What Nakuru’s elevation to city status means for the residents


An Aerial Shot of Nyahururu-Nakuru interchange at Kunste along the Nakuru - Nairobi Highway [Kipsang Joseph, Standard]

Hopes are high among Nakuru residents after the town attained city status yesterday when President Uhuru Kenyatta issued it with a charter.

Nakuru is now the country’s fourth city having gone through a rigorous legal process to attain the status.

According to Stella Karanja, the chair of Nakuru Municipal Board, residents have every reason to celebrate the town’s elevation.

“Being a city means improved service delivery to the residents. The city will now attract more funding to expand services such as water and sewerage systems,” said Karanja.

She added that the status will position the city among the world’s key tourism destinations that will lead to an economic boom, especially for the struggling tourism and hospitality sector.

“Investors in the hospitality industry should ready themselves by expanding their facilities for the anticipated tourism boom as we market the city in the region and globally,” said Karanja.

She said that though Nakuru is largely an agricultural city, there is a considerable industrial investment that has already been done and more investors have shown interest.

“Since the Senate approved its elevation, many industries have been established especially around Salgaa which was earmarked as an industrial zone.

“We have industrial parks coming up where more investments are being made,” said Karanja.

She added that the value of land in the outskirts of Nakuru Municipality is expected to appreciate as the boundaries for the city are reviewed.

“The city board shall soon write to the relevant bodies to allow it expand the boundaries currently limited to Nakuru Town West and Nakuru Town East,” said Karanja.

According to Peris Mbuthia, the chair of Kenya Association of Manufacturers, the new status will come with business opportunities which will be a win for the residents.

“There will be increased quality and quantity of goods supplied to the city. Consumers will have a variety to choose from and access the quality of goods they desire,” said Mbuthia.

She added that landowners at the periphery of the current municipal boundaries will greatly gain as the city outgrows its boundaries.

“Some of the businesses will move out of the city leading to urban growth of areas currently under-utilised. This will create more opportunities for landowners and investors in the real estate sector,” said Mbuthia.

While the elevation to city status translates to an increase in taxes and rates, Mbuthia said they hope that would not be the case for Nakuru. 
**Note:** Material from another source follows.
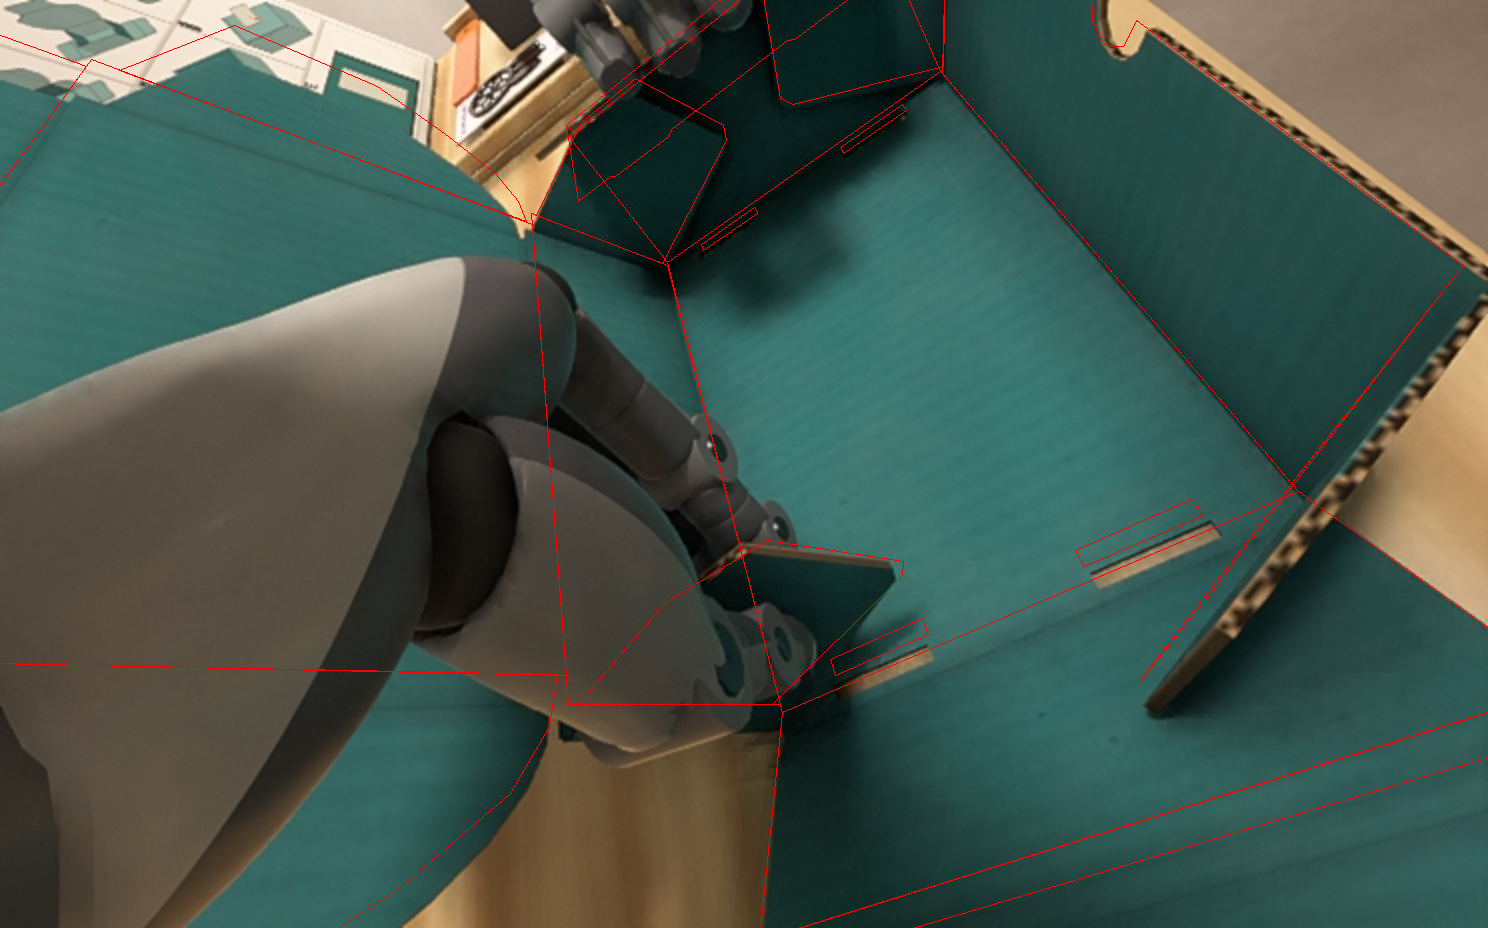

“We have enjoyed a good business environment under the current leadership. We are hoping there will be no increase in rates and taxes.

“Instead, we expect the county to enhance the collection of what it has not been collecting previously,” said Mbuthia.

She said out that with the increased investments, Nakuru residents stand to gain with the creation of more job opportunities.

“More industries will translate to more jobs which will attract migration into the city.

“As job seekers get the opportunities, investors will have a wide pool of human resources to hire and they will be skilled,” she said.

The increase in urban population is expected to put pressure on utilities such as water and power supply which Mbuthia said the government should be proactive in expanding.

“We have high hopes that the government will kickstart the stalled Itare dam project to supply homes and industries with sufficient water,” said Mbuthia.

She also urged the county government to enhance security structures to provide a safe environment for businesses and their clients.

“The city is set to get additional funding for infrastructural expansion, especially roads, which will go a long way in reducing congestion thereby reducing losses to businesses,” she said.

Governor Lee Kinyanjui said that his administration was considering short-term measures to increase water supply in the city to meet the anticipated demand.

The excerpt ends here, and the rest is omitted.